If eating this kind of “bread” would lead to life and refusing these things would lead to death, that would make much more sense to me if we defined the bread of life as the ethical, social and political teachings of the Jesus story.
It is much larger than this, too. As a Jesus follower, I have encountered these teachings in my own journey with Jesus. Others exposed to Jesus through harmful expressions of Christianity have encountered these values from other sources. I can say that they, too, are partaking in the bread of life, even if they aren’t associated with “Jesus.”
What is bread that is only temporary and what is bread that leads to life everlasting? What are sustainable, renewable, long-term ways of supporting life? Could these practices from Jesus be a way for us to interpret Jesus’ words in John’s gospel?
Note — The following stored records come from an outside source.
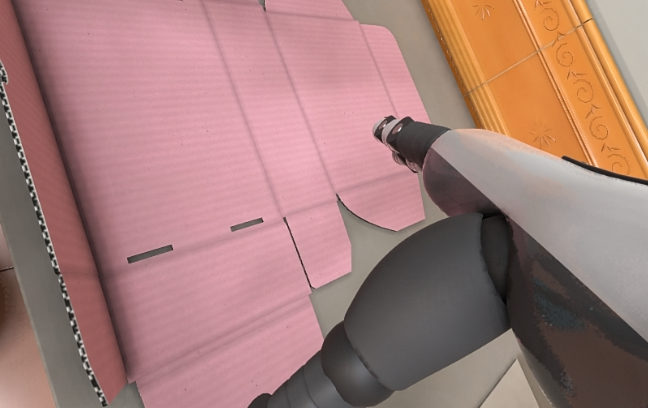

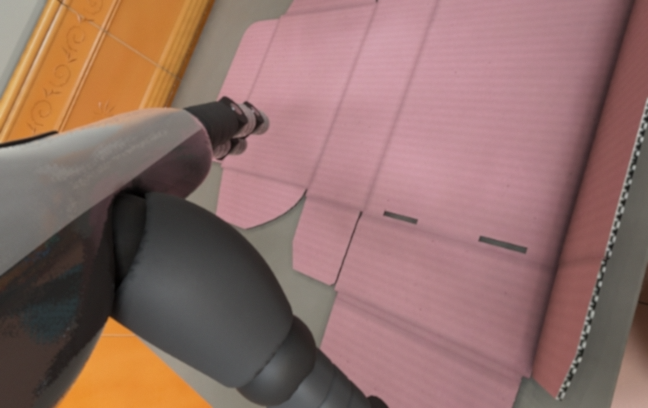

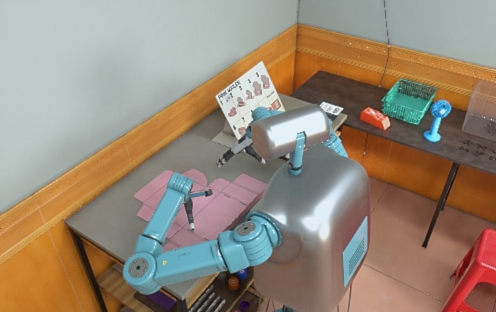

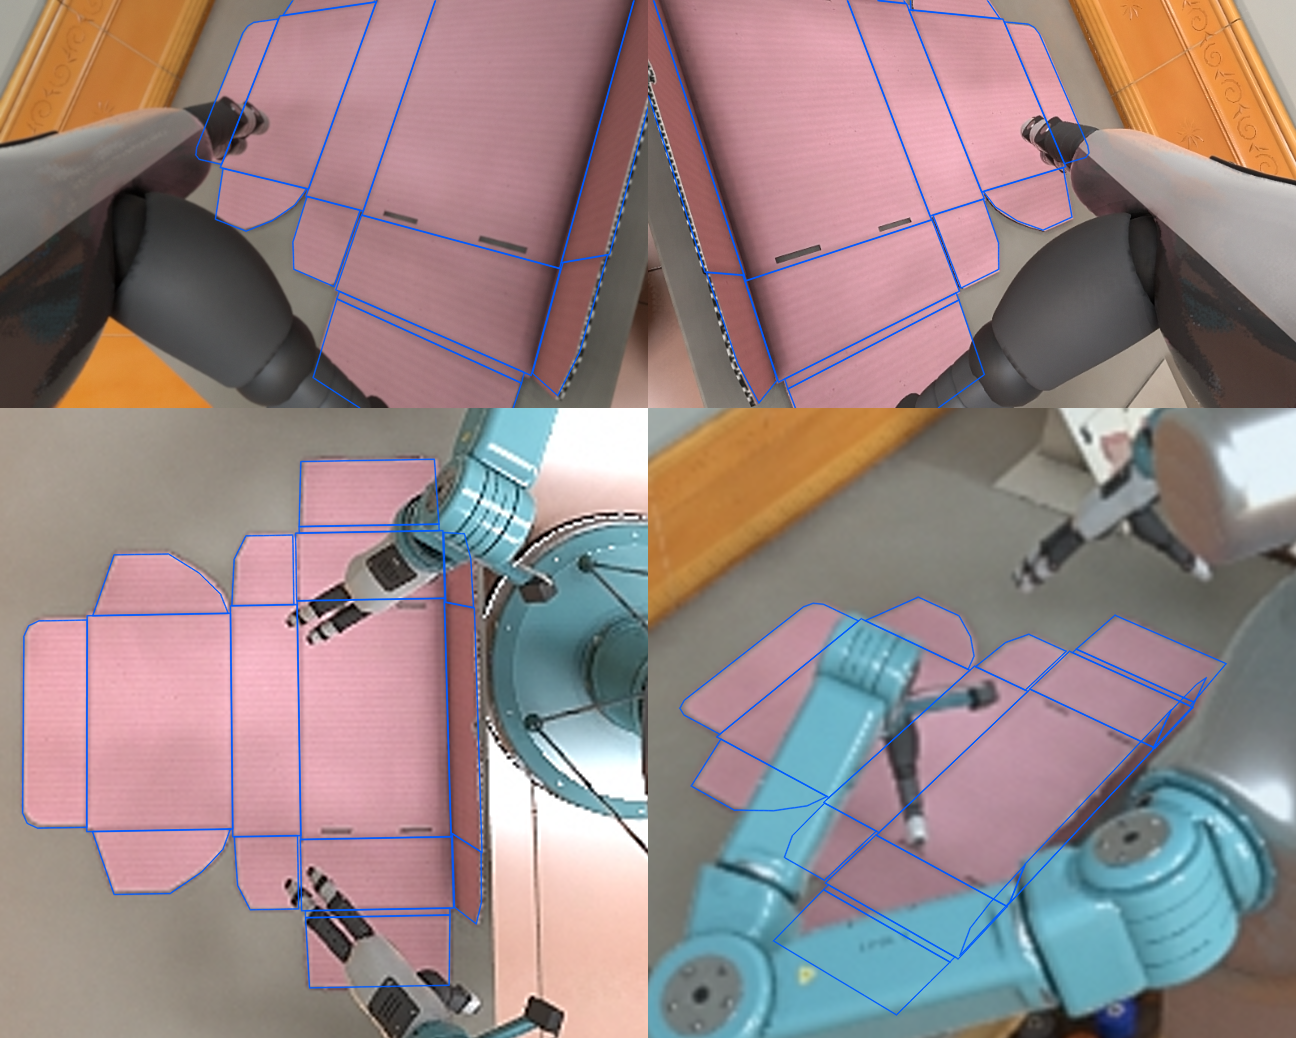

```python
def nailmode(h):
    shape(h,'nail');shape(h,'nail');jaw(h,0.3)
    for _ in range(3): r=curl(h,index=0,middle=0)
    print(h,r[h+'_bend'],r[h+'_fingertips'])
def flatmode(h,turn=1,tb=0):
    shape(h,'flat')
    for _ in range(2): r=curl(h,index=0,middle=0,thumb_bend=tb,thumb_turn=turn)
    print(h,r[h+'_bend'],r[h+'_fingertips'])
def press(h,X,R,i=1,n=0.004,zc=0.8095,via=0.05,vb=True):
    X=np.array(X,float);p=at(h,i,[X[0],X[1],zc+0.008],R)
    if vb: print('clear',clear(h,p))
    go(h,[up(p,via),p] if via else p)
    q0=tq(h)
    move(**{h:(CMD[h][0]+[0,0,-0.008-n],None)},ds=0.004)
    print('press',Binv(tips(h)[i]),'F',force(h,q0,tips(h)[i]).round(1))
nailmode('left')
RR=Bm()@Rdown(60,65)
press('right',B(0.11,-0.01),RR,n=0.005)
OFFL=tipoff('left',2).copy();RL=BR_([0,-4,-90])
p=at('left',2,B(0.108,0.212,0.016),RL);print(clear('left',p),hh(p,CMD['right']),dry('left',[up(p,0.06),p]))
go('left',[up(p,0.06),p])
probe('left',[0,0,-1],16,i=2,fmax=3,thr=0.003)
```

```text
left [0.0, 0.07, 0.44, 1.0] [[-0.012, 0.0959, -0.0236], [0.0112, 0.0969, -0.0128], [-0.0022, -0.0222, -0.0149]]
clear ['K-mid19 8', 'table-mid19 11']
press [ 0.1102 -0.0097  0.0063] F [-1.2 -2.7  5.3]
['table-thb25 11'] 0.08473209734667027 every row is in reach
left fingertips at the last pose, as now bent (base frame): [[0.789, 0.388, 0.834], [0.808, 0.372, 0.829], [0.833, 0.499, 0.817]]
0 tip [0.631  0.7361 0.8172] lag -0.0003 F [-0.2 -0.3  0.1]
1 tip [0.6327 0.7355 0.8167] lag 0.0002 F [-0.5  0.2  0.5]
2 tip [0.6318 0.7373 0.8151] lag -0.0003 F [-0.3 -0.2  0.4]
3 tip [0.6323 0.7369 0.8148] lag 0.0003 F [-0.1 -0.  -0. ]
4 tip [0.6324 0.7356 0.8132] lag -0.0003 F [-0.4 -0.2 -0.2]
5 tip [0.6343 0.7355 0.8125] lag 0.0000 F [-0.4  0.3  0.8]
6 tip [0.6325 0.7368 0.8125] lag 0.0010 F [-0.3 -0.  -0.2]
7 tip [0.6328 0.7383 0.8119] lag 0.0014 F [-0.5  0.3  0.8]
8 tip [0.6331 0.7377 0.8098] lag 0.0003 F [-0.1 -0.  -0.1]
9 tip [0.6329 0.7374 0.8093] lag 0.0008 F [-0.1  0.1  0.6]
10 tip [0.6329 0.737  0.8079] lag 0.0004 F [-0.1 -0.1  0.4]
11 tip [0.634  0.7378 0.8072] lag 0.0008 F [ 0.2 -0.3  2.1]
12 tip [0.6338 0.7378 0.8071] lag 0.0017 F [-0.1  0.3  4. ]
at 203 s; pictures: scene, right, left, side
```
Lastly, we once again bump into the myth of redemptive self-sacrifice in this week’s passage:
“This bread is my flesh, which I will give for the life of the world.”
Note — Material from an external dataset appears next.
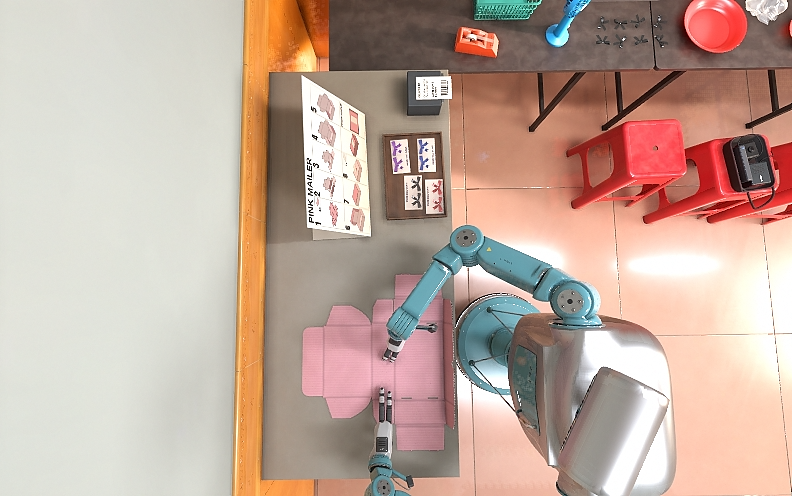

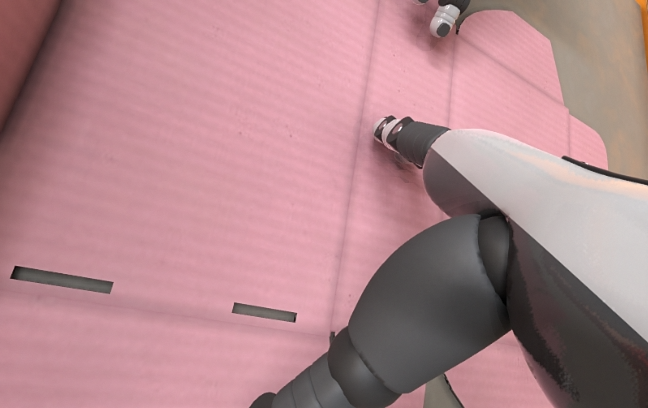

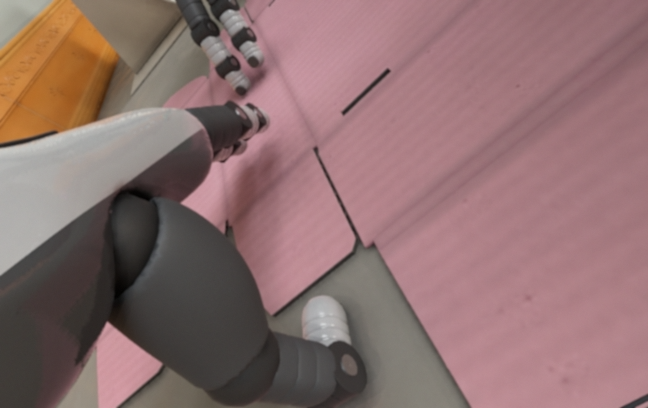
It’s good to deny greed for power and resources from the powerful and privileged. I see those kinds of denials as a way for the powerful to reclaim their humanity or “self” rather than sacrifice it. Likewise, I do not interpret Jesus as prescribing self-sacrifice for those who are marginalized, victimized, or disenfranchised. In a system where so many people’s full humanity or “self’ is already being sacrificed, I do not believe the message for them is one of greater, voluntary sacrifice of themselves, but rather, as we find in Matthew’s Sermon on the Mount, Jesus brings a call for them to reclaim their full humanity in their struggle for justice. (See Imagery of a Good Shepherd and A Primer on Self Affirming, Nonviolence (Parts 1-10))
Joanne Carlson Brown and Rebecca Parker correctly warn of the damage that unhealthy interpretations of John’s gospel can produce:
“Christianity has been a primary—in many women’s lives the primary—force in shaping our acceptance of abuse. The central image of Christ on the cross as the savior of the world communicates the message that suffering is redemptive. If the best person who ever lived gave his life for others, then, to be of value we should likewise sacrifice ourselves. Any sense that we have a right to care for our own needs is in conflict with being a faithful follower of Jesus. Our suffering for others will save the world.” (God So Loved the World?, p. 1)
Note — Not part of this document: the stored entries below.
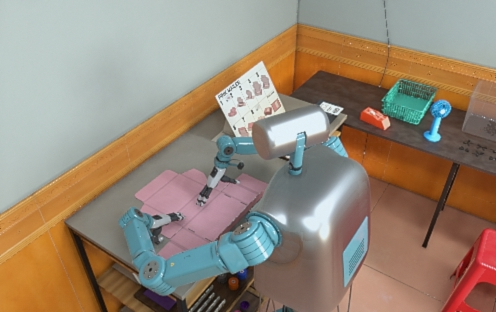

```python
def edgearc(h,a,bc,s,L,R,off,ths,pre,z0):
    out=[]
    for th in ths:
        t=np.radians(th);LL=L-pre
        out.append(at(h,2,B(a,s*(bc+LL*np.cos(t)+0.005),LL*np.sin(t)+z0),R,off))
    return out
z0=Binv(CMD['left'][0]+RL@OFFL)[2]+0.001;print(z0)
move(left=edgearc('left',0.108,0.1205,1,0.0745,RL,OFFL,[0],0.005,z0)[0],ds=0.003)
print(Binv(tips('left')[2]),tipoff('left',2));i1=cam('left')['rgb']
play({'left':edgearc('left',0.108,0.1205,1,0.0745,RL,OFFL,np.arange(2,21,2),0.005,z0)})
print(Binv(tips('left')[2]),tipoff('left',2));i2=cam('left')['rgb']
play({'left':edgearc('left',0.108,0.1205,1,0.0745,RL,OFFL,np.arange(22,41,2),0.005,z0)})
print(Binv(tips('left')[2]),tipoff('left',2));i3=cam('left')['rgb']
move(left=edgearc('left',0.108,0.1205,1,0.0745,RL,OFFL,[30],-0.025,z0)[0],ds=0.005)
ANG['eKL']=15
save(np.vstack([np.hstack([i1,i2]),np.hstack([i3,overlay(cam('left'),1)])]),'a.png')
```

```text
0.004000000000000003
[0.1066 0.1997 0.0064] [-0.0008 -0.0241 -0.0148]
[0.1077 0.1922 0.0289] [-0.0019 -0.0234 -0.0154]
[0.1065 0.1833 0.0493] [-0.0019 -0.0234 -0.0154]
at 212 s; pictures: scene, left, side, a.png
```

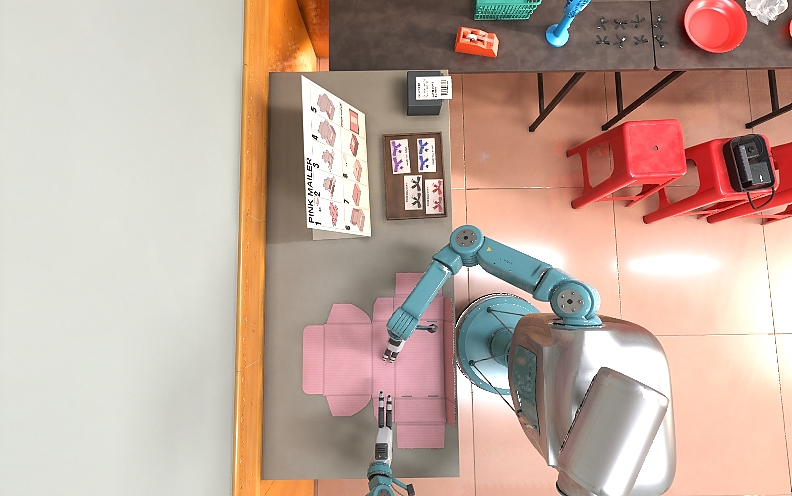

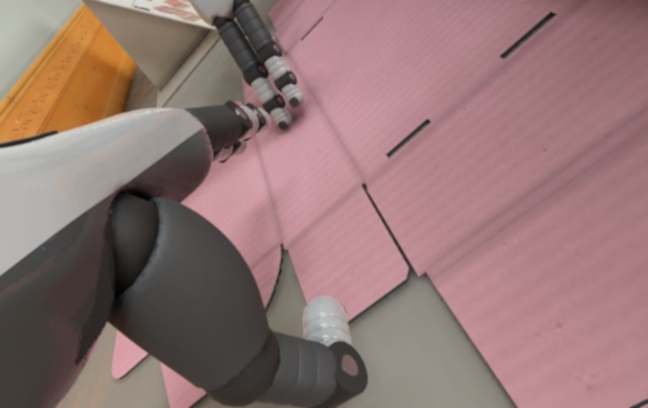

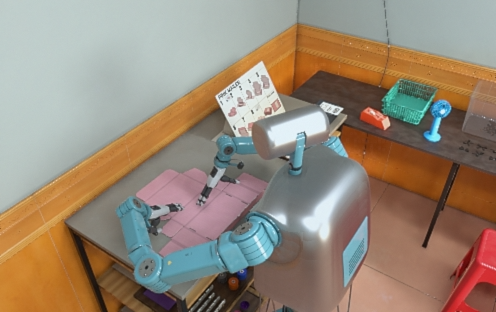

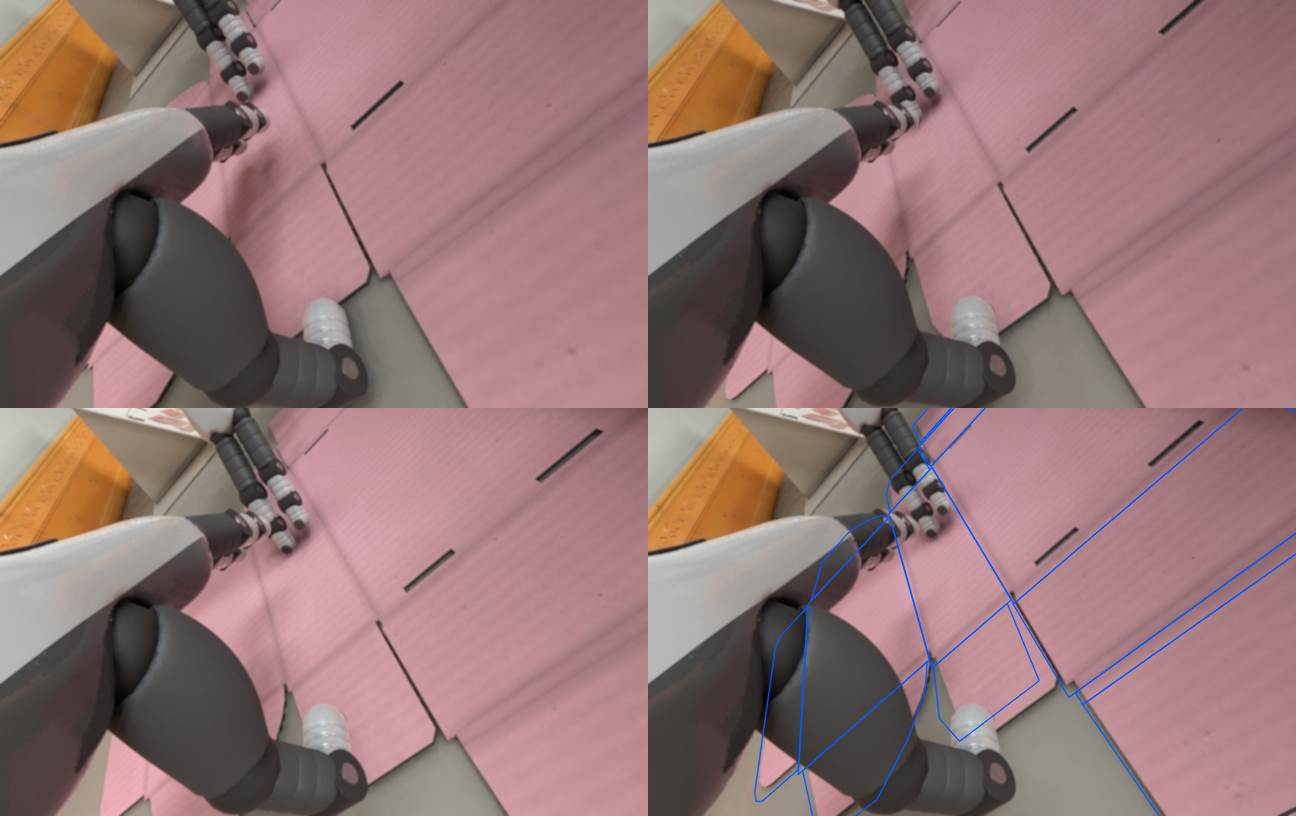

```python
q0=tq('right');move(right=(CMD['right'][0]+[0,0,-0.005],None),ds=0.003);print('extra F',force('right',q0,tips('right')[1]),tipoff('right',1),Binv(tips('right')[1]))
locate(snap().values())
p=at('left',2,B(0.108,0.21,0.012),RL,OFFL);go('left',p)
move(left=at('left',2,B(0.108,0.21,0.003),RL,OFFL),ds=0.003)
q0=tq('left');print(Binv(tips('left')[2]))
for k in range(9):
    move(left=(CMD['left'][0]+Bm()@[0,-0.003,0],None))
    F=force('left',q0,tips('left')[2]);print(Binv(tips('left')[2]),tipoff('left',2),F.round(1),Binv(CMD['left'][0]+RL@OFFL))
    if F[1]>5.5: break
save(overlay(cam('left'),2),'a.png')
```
If you would like understand this analysis more deeply, I recommend reading their critique in its entirety.
So what does the bread of life look like for us today?
Rightly understanding our history including our society’s racism is the bread of life.
A living wage is the bread of life.
Open, free, and fair elections where voting rights and voting access is protected is the bread of life.
Affordable and accessible health care for all is the bread of life.
Getting vaccinated when we can be is the bread of life.
Common sense preliminary background check on all gun purchases is the bread of life.
Funding those trained in mental health to respond to crisis situations in our communities, ending police militarization, and investing in non-policing forms of public safety and community support is the bread of life.
Clean, renewable energy is the bread of life, especially for those monetarily profiting from the fossil fuel industry now. What does it profit you if you gain all the money in the world but have no planet to live on?
What is the bread of life that results in concrete, life everlasting for humanity rather than temporary gain? What does that mean to you?
HeartGroup Application
1. Share something that spoke to you from this week’s eSight/Podcast episode with your HeartGroup.
2. What do you interpret to be the bread of life in our context today? Discuss with your group.
3. What can you do this week, big or small, to continue setting in motion the work of shaping our world into a safe, compassionate, just home for everyone?
Thanks for checking in with us, today.
Right where you are, keep living in love, choosing compassion, taking action, and working toward justice.